Ninety percent of cancer deaths are from cancer spread.

Breast cancer patients, for example, typically do not die because cancer returns in their breast, they die because it spreads to other parts of their body.

The most dangerous of which is the brain.

Approximately 40 percent of all women with HER2-positive breast cancer will develop brain metastases.

Now City of Hope researchers have found how this happens.

Breast cancer cells wrap themselves in reelin -- a protein typically found only in the brain -- that allows the cells to disguise themselves as "friend and not foe," avoiding a system in the brain designed to detect enemy cells.

From these disguised cells, new deadly brain tumours form.

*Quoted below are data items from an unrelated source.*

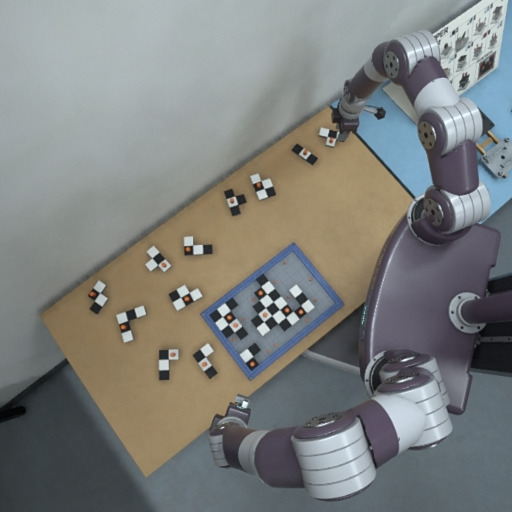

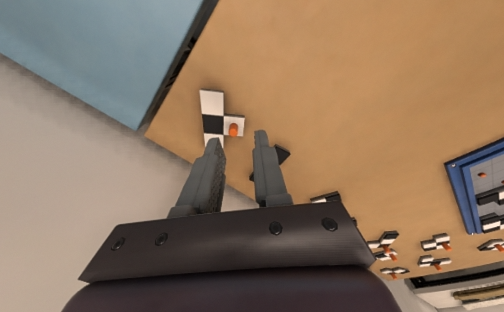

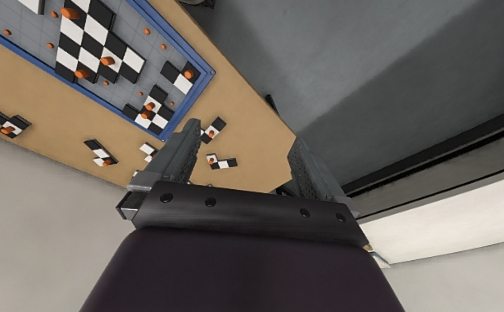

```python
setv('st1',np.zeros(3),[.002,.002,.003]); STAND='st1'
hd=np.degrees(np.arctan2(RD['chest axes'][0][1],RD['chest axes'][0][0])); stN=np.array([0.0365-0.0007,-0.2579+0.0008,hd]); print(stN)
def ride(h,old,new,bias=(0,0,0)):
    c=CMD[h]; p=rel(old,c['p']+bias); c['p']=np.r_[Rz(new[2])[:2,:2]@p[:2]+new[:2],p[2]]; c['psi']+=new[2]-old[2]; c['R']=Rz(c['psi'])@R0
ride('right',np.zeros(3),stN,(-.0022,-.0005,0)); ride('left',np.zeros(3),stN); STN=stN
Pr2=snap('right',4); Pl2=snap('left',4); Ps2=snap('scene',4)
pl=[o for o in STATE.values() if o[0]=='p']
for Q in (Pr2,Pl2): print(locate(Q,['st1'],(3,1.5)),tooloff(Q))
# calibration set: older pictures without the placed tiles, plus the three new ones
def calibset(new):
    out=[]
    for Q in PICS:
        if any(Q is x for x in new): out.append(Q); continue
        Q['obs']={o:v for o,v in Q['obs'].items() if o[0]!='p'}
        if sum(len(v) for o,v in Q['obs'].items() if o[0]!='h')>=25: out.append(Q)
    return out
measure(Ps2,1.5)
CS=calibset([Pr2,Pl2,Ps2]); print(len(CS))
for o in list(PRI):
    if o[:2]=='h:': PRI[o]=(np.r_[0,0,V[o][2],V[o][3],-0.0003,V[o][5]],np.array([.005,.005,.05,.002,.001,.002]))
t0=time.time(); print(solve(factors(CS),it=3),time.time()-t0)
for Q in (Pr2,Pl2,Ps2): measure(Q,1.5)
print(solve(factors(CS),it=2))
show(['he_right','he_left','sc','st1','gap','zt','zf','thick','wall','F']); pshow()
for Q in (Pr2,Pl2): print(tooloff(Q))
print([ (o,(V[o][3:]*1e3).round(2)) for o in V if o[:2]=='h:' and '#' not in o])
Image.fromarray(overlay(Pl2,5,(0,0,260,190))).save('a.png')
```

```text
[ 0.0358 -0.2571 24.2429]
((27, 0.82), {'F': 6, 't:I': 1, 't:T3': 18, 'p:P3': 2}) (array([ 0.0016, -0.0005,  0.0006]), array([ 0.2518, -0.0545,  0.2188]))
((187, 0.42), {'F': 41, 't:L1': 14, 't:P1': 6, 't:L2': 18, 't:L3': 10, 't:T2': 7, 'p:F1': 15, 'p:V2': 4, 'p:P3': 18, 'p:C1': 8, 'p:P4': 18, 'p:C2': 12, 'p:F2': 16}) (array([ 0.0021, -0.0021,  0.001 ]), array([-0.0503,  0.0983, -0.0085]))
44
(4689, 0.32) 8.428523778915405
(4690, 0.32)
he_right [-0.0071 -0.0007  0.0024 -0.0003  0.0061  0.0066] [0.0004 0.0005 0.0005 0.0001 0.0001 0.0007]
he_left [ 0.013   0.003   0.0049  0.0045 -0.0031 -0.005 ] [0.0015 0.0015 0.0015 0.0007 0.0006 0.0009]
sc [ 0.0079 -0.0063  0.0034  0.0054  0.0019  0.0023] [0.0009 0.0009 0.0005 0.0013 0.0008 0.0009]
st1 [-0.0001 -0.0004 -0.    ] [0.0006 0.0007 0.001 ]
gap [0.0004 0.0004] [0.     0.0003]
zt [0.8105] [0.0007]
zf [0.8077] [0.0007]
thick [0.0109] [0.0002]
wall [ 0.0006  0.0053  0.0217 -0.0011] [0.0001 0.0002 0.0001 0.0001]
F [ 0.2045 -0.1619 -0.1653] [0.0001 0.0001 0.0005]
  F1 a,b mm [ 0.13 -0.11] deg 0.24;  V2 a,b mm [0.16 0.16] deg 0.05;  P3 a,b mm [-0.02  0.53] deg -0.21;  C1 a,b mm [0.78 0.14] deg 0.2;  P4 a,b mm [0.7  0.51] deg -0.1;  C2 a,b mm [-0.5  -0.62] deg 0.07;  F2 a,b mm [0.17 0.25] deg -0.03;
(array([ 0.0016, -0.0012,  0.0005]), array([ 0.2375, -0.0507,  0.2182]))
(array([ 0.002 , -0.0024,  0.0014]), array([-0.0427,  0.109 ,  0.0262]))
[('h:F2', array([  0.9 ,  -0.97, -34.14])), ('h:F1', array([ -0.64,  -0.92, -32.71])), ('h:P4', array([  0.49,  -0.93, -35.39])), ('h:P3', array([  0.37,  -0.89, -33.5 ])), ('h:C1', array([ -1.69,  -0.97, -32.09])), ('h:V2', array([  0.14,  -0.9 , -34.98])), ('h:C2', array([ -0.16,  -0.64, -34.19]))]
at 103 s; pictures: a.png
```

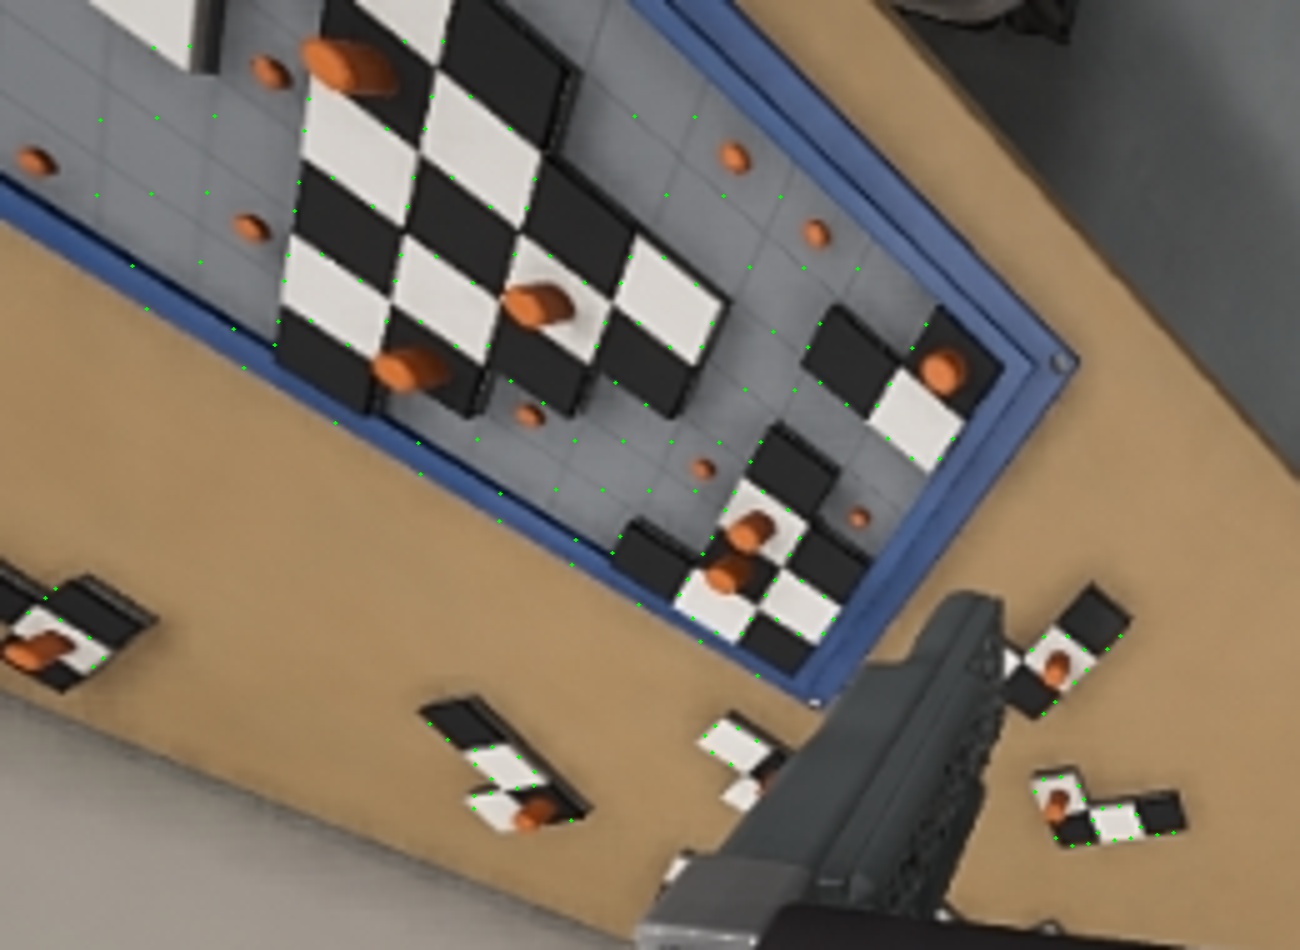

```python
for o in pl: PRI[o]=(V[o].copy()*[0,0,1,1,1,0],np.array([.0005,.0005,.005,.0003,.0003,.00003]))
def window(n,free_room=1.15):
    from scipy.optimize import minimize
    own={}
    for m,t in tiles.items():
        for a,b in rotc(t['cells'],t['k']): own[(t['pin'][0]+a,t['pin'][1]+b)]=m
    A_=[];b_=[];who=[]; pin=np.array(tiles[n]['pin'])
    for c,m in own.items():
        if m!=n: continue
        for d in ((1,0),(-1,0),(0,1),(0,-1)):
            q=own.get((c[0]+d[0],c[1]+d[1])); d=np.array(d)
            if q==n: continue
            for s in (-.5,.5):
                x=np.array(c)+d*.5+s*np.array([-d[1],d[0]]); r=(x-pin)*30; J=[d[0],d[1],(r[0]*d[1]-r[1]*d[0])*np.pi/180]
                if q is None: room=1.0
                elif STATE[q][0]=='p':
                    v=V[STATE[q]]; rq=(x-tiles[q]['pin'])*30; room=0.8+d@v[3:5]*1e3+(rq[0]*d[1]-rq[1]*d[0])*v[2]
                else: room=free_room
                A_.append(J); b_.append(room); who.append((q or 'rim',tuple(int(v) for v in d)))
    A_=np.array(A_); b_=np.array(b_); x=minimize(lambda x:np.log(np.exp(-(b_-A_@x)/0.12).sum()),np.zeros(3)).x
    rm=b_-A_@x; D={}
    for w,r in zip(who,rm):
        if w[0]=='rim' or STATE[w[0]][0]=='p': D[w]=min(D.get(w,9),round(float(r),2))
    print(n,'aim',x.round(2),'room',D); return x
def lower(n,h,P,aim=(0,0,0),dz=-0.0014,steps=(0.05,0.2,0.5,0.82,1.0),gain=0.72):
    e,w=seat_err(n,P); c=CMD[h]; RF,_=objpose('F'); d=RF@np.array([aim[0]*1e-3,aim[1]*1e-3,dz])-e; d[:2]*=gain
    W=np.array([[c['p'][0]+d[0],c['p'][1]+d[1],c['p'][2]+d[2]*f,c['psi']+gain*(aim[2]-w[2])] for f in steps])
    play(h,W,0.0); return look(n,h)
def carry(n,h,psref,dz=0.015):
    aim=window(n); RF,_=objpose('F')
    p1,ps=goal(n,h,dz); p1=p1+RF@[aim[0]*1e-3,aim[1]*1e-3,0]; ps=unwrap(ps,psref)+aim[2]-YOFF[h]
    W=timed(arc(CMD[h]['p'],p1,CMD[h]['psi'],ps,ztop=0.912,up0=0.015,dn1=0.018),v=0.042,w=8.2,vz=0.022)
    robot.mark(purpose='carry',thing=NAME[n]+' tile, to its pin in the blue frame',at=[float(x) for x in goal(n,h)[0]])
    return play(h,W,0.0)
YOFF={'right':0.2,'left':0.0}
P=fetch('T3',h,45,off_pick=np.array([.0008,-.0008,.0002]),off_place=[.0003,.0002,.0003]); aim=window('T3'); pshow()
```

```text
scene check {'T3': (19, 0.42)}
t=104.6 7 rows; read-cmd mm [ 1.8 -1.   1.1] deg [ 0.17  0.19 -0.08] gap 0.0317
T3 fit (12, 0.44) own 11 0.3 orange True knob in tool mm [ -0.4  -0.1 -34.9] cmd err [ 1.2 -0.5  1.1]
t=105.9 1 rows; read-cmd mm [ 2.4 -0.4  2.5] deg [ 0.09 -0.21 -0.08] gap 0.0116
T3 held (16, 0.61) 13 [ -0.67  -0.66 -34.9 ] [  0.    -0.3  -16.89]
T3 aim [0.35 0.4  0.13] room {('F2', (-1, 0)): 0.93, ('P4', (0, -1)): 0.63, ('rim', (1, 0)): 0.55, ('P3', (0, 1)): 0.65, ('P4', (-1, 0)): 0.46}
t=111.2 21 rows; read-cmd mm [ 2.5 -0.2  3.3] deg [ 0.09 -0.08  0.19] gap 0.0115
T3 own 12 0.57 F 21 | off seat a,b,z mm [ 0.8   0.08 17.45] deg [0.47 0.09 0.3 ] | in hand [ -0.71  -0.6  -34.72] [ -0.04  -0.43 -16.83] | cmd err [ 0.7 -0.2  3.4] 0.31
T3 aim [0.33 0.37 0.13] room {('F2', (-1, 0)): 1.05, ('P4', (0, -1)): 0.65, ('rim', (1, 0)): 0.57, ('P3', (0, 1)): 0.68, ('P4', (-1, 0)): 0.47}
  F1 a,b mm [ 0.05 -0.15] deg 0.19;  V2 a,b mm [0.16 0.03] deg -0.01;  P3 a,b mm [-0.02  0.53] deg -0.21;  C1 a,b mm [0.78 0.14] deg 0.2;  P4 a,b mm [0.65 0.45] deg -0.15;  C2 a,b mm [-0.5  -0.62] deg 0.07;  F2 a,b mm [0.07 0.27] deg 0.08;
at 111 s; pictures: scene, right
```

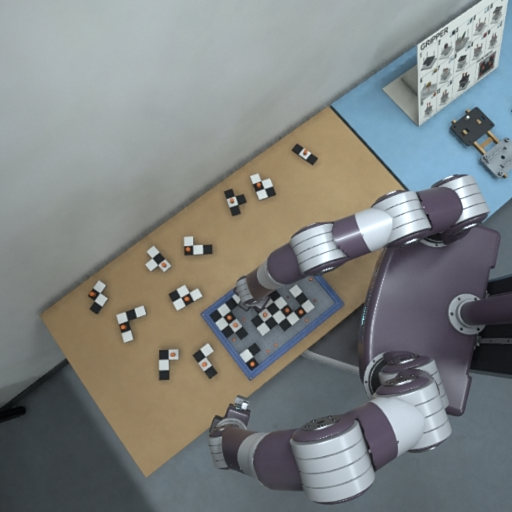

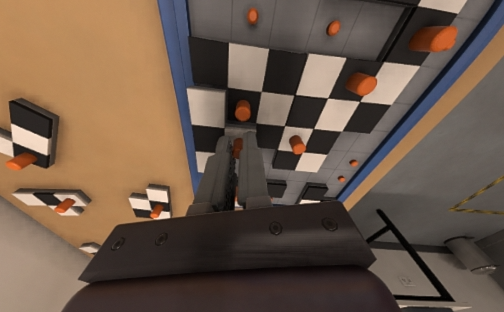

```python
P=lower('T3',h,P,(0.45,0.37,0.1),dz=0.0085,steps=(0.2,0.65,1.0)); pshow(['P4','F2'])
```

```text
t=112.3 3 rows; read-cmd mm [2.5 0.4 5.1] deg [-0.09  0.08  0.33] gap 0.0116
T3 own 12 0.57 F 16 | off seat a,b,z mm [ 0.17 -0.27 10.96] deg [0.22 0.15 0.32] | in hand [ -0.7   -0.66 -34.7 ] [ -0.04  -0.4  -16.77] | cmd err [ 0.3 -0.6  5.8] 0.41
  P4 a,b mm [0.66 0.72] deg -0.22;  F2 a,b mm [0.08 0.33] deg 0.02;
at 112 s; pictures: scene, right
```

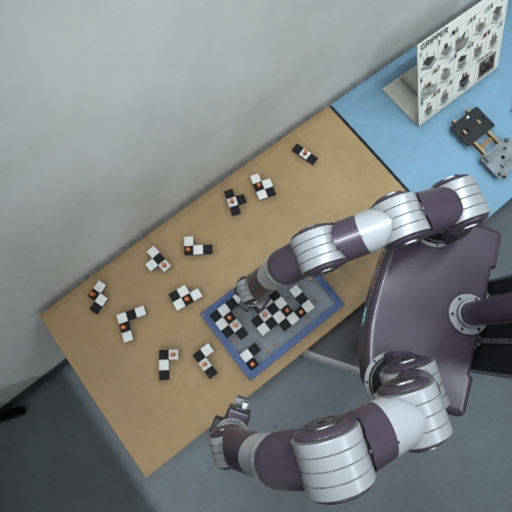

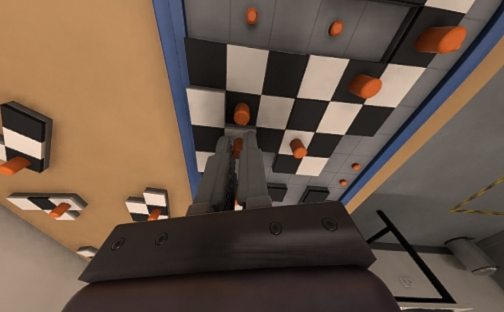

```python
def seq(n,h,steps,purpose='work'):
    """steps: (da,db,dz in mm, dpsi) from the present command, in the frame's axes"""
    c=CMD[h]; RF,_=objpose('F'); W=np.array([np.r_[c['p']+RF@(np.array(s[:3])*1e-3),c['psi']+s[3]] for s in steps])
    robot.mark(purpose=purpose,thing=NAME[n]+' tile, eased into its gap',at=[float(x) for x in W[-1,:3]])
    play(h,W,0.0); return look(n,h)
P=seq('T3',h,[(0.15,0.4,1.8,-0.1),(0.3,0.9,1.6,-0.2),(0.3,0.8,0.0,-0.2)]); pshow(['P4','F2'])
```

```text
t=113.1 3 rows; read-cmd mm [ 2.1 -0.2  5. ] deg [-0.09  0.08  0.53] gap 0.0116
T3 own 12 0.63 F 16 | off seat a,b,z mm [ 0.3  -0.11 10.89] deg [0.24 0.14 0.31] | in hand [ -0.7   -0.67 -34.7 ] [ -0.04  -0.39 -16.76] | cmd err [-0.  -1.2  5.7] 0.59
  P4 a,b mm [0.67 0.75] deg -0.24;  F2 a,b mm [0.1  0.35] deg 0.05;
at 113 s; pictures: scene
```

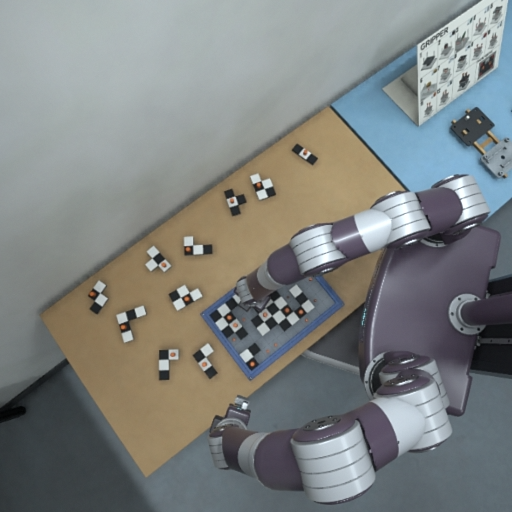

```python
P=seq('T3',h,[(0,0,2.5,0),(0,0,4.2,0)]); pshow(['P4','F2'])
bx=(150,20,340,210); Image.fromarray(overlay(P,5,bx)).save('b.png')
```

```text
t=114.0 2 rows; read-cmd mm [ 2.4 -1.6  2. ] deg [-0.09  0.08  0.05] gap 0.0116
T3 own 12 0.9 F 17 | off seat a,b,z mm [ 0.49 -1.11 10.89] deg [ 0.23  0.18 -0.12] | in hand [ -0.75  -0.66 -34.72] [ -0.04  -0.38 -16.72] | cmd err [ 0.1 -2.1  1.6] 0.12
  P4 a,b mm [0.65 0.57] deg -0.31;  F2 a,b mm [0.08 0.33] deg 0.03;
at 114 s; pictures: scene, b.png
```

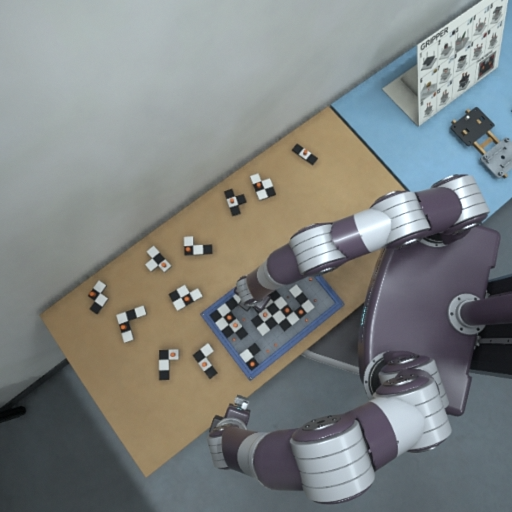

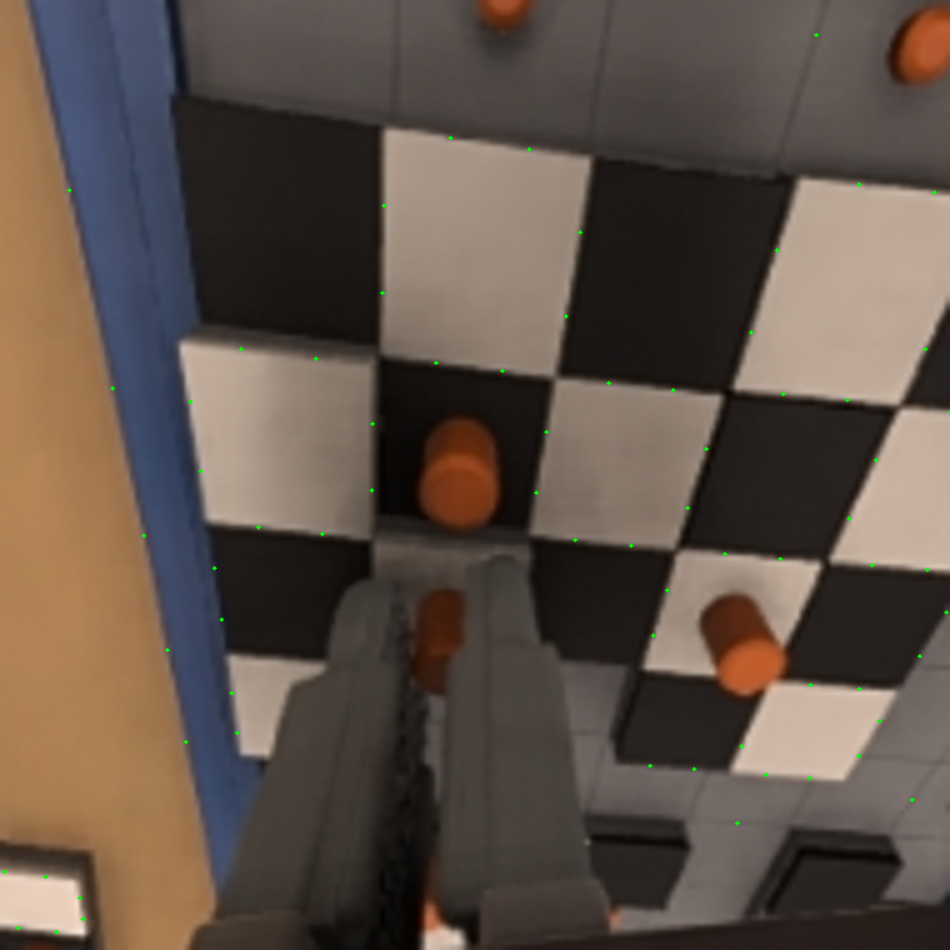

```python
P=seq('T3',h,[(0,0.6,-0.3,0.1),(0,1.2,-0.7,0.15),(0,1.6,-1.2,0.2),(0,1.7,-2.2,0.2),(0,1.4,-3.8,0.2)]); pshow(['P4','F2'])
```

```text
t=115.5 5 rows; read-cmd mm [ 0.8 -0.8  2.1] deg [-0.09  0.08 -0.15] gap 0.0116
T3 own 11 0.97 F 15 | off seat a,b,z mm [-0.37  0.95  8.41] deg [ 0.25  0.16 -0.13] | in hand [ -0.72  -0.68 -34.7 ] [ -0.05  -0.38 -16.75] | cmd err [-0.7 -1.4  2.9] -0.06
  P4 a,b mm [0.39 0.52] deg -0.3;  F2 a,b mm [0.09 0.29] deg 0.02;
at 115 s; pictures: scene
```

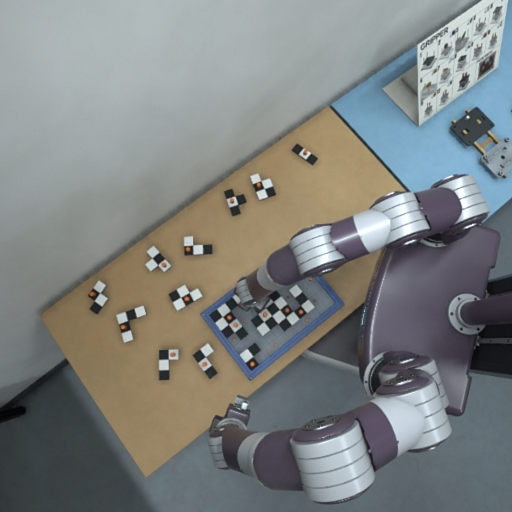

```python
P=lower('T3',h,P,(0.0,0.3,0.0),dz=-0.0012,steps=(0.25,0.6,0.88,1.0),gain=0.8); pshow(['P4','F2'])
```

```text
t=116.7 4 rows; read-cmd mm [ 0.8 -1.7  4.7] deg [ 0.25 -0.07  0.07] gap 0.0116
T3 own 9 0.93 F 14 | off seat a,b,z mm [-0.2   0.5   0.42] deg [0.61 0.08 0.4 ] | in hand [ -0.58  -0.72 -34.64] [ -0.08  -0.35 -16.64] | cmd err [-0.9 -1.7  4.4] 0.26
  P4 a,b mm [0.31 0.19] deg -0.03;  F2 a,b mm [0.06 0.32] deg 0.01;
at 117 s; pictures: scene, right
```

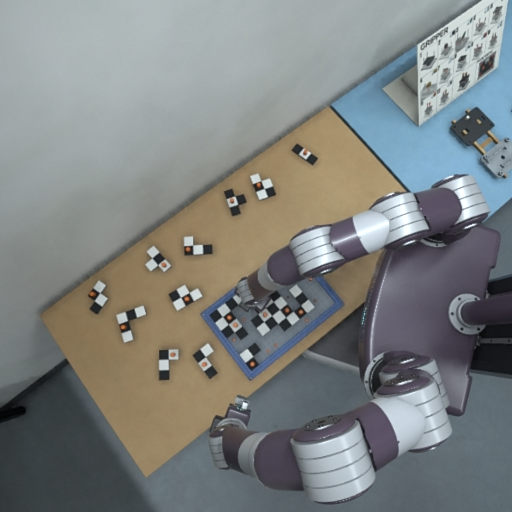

"More women than ever are surviving breast cancer only to die from breast tumours growing in their brains years after they've been declared cancer-free," said City of Hope dual trained neurosurgeon and scientist Rahul Jandial, M.D., Ph.D., who led the study available online and slated for the upcoming print publication of the Clinical & Experimental Metastasis, the journal for the Metastases Research Society. "I wanted to understand why women with HER2-positive breast cancer (around 20 percent of all breast cancers) have higher rates of brain metastases than women with other breast cancer subtypes and in turn, find their biological Achilles heel to develop new medicines."

After performing brain surgery, Jandial and his team took leftover tissue samples and compared them to breast cancer tissue removed from mastectomies in the same women.

They compared the expression of proteins and found that reelin expression was low in primary breast cancer tissue.

However, its expression was significantly higher in HER2-positive breast cancer metastasizing to the brain.

"The cells are essentially able to act as spies that look like citizens," said Jandial. "They release a mesh of protein and escape the brain's natural defense weapons, causing tumours to grow in the brain."

Understanding these mechanisms is an important step in developing new therapies to treat brain cancers -- especially for metastatic cancers.